The argument for the 90 day window was that employers had to plan their affairs around liability considerations so the short window following the long investigation allowed employers to know whether they were facing liability or not.
The funny, ironic thing is that the way the Regs and Practice have developed, the employer doesn't know when the 90 day Right to Sue letter has gone out, thus doesn't know when his liability is terminated.
The employer does get a copy of the finding but, in some cases the 90 day letter might not go out for a year after the finding.

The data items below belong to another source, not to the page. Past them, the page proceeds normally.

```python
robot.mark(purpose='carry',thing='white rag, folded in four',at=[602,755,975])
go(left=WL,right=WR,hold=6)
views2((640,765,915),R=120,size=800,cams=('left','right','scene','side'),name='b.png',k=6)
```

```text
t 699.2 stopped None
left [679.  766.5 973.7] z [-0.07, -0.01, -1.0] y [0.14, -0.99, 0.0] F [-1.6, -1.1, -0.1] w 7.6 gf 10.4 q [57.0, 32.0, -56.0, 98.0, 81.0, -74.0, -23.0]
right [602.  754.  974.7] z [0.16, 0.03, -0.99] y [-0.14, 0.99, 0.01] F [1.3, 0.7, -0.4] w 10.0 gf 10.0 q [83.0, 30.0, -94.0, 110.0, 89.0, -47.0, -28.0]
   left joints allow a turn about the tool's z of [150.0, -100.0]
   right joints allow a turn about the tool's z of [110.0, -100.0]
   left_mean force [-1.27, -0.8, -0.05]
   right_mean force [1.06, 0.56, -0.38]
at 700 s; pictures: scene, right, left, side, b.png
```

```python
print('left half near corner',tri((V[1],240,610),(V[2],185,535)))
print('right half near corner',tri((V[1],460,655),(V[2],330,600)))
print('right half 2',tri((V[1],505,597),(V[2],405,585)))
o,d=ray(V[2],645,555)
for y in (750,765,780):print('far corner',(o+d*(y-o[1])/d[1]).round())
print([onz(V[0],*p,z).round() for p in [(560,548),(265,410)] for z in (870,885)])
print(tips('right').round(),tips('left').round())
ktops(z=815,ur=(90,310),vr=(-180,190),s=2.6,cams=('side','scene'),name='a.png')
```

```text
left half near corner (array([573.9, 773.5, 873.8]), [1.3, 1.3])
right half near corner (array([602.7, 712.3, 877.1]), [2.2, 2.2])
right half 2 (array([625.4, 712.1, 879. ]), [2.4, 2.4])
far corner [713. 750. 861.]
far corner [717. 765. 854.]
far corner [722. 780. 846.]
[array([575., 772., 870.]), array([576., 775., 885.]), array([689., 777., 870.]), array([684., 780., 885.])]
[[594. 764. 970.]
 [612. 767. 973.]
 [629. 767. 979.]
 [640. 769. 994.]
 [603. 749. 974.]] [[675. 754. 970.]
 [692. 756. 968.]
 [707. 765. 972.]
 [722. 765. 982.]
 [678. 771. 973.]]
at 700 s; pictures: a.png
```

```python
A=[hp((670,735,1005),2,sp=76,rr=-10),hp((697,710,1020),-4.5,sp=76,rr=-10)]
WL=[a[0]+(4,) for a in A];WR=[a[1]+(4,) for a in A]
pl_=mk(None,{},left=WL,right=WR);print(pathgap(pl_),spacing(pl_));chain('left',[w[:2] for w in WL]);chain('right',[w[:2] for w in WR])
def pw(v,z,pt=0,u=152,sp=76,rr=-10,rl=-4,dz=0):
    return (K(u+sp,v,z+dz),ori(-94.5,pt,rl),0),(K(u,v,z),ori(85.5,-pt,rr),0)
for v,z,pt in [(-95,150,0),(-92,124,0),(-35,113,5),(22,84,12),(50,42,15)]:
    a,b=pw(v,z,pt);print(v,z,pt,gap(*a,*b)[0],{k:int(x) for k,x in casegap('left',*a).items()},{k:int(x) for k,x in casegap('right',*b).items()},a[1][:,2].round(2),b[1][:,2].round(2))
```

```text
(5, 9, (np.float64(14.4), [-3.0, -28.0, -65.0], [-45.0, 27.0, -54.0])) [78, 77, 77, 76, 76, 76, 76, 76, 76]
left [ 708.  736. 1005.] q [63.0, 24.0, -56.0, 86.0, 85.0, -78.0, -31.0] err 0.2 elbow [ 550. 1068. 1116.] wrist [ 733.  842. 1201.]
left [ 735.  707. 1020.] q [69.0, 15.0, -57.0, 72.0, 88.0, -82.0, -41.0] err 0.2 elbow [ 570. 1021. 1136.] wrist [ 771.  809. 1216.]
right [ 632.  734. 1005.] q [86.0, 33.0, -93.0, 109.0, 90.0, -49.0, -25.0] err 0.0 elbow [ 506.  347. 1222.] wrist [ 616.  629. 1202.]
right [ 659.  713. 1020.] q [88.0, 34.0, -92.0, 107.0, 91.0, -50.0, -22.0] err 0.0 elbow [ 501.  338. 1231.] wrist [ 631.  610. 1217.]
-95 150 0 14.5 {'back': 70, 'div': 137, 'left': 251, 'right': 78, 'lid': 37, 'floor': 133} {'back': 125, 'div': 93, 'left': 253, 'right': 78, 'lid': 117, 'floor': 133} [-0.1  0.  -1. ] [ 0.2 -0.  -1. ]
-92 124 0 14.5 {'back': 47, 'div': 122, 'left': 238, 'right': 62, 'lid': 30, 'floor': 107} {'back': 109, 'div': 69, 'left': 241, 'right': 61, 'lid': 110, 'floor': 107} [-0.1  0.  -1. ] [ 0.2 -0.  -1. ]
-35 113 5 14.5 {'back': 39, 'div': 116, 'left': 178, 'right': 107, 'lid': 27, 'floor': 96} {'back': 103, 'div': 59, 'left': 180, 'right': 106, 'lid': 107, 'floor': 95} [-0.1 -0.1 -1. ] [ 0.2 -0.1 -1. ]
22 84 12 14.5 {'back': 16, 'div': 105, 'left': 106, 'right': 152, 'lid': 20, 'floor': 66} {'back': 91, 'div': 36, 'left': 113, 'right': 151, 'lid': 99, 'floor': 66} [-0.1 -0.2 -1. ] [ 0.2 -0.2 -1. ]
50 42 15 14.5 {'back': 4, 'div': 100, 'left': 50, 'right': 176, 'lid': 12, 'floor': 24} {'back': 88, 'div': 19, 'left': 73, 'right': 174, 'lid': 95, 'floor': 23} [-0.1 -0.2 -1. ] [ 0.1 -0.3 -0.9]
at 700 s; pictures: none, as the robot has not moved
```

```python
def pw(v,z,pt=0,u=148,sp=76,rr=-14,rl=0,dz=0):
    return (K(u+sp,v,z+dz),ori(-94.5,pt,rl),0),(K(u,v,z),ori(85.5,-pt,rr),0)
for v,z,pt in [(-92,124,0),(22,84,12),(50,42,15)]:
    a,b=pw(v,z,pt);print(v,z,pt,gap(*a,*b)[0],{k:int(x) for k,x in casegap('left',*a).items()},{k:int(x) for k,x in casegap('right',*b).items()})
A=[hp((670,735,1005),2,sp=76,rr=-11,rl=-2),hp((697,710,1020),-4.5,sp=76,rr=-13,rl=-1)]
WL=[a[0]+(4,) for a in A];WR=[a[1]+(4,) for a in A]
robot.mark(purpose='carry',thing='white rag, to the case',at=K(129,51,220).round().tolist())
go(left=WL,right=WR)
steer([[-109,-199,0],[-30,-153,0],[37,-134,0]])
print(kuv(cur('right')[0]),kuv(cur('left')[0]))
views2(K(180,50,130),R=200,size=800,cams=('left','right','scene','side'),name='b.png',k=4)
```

Now, in my own view, the practical purpose for the 90 day window is really to give the plaintiff scant time to scare up funds to engage a lawyer. Many people get all the way through the process of the EEOC or their own State or City's HRC, get a positive finding and then fail to get counsel out of lack of funds or lack of sophistication.
So, the historical reason is the management of liability issues by employers. At least one practical result, in my view, is to bring about the abandoment of some viable claims.
Anthony B. Cameron
Quincy
posted by Anthony Cameron | Dec 3, 2005 3:26 PM [EST]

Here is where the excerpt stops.